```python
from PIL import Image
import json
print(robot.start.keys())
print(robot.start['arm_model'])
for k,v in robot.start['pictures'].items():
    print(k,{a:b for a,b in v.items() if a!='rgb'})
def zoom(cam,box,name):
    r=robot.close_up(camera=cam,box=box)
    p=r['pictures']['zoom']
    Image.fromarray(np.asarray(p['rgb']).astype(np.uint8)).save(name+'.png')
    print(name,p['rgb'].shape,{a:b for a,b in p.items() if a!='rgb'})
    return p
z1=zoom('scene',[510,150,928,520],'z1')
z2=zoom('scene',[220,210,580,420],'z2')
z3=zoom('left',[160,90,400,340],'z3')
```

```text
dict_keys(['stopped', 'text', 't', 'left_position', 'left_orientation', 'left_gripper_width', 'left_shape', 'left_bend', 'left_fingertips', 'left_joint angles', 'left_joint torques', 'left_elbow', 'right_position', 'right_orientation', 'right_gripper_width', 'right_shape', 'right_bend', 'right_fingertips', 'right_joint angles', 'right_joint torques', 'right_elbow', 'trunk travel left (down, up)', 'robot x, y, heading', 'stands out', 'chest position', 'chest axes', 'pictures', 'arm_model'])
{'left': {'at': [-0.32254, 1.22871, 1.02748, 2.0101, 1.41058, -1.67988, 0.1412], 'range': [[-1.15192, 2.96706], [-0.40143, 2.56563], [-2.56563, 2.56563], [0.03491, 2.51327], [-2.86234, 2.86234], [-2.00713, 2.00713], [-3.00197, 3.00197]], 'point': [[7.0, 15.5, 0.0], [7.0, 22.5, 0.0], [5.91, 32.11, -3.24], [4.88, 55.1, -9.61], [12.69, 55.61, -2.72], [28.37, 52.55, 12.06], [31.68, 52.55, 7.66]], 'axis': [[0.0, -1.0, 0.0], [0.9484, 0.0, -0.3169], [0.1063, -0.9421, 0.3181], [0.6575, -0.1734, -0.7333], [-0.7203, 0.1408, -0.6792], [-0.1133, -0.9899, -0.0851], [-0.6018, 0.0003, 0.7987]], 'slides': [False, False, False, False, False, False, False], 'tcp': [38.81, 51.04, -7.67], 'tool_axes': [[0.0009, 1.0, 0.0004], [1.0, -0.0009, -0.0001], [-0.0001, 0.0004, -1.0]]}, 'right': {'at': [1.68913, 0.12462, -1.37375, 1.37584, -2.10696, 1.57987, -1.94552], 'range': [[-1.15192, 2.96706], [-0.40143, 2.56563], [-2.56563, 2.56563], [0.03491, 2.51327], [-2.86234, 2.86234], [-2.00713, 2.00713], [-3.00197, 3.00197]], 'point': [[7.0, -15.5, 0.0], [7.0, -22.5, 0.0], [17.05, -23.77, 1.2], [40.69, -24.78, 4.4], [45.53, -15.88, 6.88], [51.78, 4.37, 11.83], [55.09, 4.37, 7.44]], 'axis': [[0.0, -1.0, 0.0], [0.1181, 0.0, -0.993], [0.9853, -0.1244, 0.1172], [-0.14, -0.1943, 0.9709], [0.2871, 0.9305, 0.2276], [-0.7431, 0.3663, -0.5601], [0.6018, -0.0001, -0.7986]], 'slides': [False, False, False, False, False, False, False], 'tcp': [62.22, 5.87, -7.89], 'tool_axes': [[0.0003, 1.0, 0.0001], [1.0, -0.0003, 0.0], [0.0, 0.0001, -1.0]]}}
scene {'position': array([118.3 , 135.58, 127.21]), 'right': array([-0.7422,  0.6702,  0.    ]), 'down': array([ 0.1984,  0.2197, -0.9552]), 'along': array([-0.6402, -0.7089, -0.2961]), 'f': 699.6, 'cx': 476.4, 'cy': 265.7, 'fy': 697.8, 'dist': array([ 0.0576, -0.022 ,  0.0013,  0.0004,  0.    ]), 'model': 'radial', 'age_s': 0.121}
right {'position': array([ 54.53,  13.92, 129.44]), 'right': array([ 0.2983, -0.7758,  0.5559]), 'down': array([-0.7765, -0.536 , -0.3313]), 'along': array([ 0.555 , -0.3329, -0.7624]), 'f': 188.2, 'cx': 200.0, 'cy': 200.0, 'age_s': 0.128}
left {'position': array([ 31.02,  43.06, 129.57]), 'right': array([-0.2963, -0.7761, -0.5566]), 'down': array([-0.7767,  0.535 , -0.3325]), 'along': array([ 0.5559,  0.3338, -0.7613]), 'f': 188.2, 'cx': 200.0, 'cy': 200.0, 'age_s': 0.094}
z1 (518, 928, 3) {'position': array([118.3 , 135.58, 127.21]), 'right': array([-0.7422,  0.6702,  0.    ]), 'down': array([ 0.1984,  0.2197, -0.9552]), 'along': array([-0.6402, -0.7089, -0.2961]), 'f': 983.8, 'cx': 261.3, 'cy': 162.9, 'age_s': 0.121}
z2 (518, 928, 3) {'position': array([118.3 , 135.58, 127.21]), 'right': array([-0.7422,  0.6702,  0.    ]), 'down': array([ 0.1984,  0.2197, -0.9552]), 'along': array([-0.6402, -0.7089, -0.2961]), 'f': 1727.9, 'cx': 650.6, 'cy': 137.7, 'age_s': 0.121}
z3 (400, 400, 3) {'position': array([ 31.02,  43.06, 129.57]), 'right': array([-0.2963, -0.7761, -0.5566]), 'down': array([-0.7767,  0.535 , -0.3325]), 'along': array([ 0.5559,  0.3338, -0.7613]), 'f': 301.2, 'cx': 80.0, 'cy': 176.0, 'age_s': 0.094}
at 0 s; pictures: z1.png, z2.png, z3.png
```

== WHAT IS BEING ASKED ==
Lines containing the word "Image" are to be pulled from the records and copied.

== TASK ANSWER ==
from PIL import Image
    Image.fromarray(np.asarray(p['rgb']).astype(np.uint8)).save(name+'.png')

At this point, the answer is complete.